Dr. Jack Abbot moved through Pittsburgh Trauma Medical Center like he moved through a battlefield years ago, measured, observant, unshaken.
The kind of doctor who didn’t raise his voice because he didn’t have to. When things spiraled, he slowed down. When others panicked, he anchored.
“Tell me again,” he said dryly, finishing a neat row of sutures on a teenage boy’s forehead, “what part of ‘don’t skateboard off a staircase’ sounded negotiable?”
The teen winced. “It looked cool on YouTube.”
“Gravity doesn’t care about YouTube,” Jack replied, tying off the final stitch with battlefield precision.
Behind him, Dr. Robby Robinavich snorted quietly while reviewing labs at the central desk.
“You’re getting soft, Abbot,” Robby said without looking up. “That was practically paternal.”
“I save my harsh speeches for people with fully developed frontal lobes,” Jack shot back, peeling off his gloves.
The nurses nearby hid smiles. It was a regular shift. Controlled chaos. Controlled teaching. Controlled banter. Jack thrived in that balance.
He handed discharge instructions to the teen’s mother, offered a steadying look that reassured more than words could, then stepped back into the main corridor.
Another chart was waiting. He picked it up absentmindedly, already scanning for mechanism of injury.
Room 005. Name: {{user}} Abbot. He kept walking. Two steps. Three. His brain processed the name. Stopped. He looked down again. {{user}} Abbot. His child.

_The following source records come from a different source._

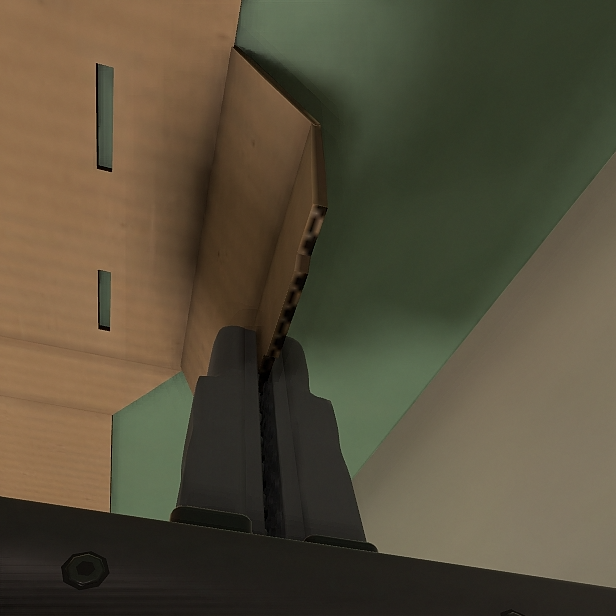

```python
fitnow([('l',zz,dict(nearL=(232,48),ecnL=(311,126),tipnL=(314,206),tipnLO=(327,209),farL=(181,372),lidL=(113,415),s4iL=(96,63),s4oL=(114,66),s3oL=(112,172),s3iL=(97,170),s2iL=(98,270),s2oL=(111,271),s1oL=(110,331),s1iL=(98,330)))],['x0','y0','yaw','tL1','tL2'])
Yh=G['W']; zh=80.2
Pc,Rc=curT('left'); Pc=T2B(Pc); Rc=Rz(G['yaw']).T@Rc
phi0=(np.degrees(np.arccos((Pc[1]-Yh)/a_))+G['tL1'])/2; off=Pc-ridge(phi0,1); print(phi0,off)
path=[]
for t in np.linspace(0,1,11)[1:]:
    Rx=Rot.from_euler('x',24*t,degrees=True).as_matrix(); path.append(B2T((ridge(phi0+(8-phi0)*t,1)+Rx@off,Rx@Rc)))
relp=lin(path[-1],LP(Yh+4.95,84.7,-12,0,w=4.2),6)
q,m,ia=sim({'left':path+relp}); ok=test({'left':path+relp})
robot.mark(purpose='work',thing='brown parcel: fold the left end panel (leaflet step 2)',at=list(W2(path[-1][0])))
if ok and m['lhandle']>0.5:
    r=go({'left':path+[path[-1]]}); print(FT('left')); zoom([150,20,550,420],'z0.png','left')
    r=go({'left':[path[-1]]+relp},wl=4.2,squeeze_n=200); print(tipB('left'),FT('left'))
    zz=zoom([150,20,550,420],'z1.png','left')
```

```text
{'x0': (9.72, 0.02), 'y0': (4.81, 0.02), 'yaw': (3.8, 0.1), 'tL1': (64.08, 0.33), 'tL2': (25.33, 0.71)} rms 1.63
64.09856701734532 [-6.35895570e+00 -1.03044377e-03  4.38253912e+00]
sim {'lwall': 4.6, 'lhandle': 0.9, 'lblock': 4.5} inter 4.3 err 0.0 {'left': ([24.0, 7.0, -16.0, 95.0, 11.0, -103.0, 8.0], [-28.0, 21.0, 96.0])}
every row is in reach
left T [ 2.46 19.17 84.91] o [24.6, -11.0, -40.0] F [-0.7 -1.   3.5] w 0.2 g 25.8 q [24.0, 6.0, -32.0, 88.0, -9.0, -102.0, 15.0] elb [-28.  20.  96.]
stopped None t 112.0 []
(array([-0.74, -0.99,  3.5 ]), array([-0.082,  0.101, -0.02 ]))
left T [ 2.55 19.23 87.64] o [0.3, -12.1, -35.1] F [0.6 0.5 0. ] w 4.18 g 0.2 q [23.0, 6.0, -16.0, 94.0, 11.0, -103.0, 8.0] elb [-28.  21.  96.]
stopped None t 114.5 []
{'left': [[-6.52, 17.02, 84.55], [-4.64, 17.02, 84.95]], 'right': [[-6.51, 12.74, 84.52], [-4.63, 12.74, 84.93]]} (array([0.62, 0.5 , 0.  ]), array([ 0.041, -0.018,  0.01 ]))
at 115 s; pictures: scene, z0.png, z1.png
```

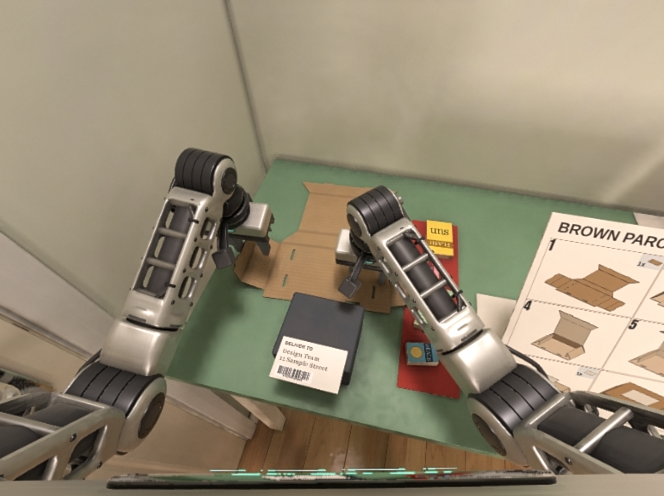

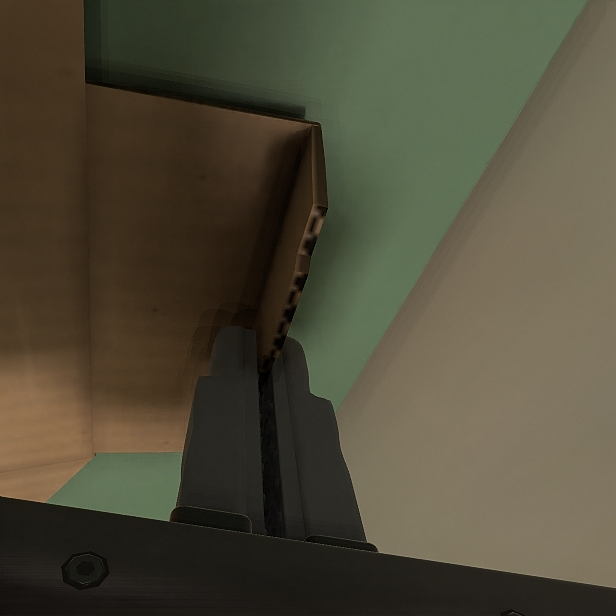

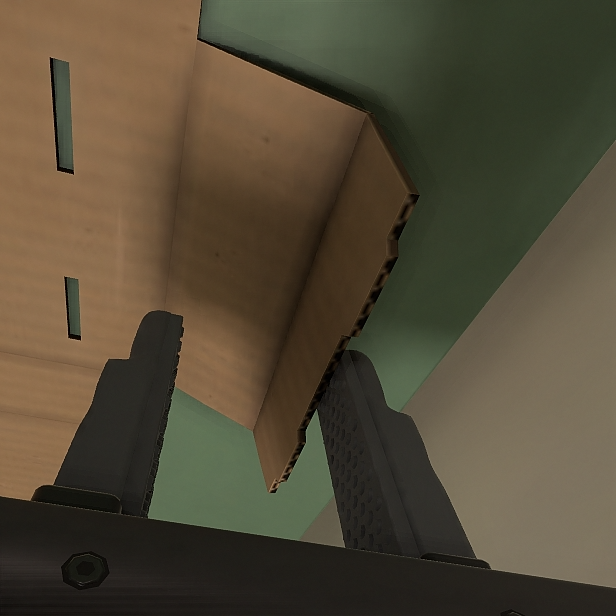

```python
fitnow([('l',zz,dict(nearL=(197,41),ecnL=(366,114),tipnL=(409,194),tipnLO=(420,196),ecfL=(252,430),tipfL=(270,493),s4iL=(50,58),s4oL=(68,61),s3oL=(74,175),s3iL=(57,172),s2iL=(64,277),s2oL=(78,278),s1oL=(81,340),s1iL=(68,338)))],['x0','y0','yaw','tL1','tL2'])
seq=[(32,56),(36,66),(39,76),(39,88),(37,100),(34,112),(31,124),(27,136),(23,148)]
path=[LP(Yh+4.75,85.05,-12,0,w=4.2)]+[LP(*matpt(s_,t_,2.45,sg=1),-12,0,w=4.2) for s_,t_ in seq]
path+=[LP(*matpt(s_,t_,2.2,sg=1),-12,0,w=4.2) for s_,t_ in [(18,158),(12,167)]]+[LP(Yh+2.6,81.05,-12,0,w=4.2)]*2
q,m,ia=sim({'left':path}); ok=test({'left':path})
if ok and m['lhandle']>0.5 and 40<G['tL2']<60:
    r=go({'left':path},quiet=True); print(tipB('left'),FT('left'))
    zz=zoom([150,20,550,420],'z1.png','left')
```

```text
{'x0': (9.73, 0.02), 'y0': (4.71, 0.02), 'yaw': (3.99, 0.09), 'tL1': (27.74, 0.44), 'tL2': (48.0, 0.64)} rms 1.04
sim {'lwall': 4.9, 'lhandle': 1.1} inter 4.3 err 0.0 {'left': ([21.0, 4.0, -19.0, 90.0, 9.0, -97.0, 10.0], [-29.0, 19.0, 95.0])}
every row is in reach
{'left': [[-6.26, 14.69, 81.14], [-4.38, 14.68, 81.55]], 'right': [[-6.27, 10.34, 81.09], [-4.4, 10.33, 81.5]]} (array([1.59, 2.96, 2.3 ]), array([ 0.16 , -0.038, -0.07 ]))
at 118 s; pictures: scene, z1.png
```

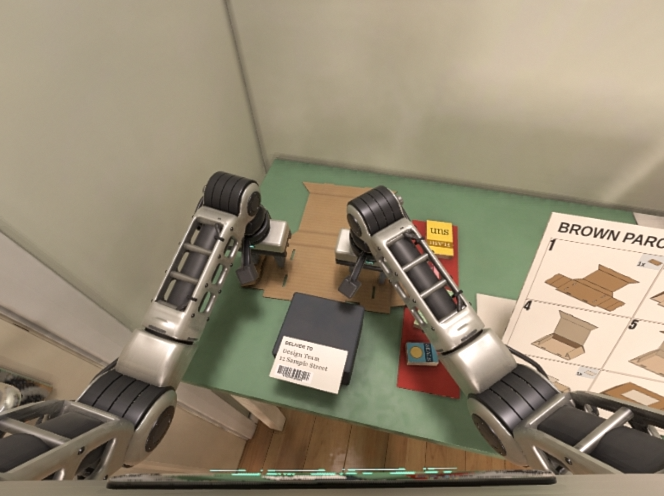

The air shifted. It was subtle, but for a man trained to read the smallest environmental changes, it was seismic. He read the name a third time, as if repetition might rearrange the letters into coincidence.
It didn’t.
The ER noise dulled to a low hum in his ears. He didn’t read the chief complaint. Didn’t scan triage notes. His mind, so disciplined, so trained against worst-case spirals, betrayed him instantly. Car accident. Internal bleed. Head trauma. Collapsed lung.
His pulse kicked hard against his ribs. Jack was already moving. Fast. He rounded a gurney too quickly, barely registering the nurse who stepped aside. Room 005.
Every war zone he’d survived had prepared him for loss. But nothing prepared a father for the possibility of it. He reached the door and then he pushed it open.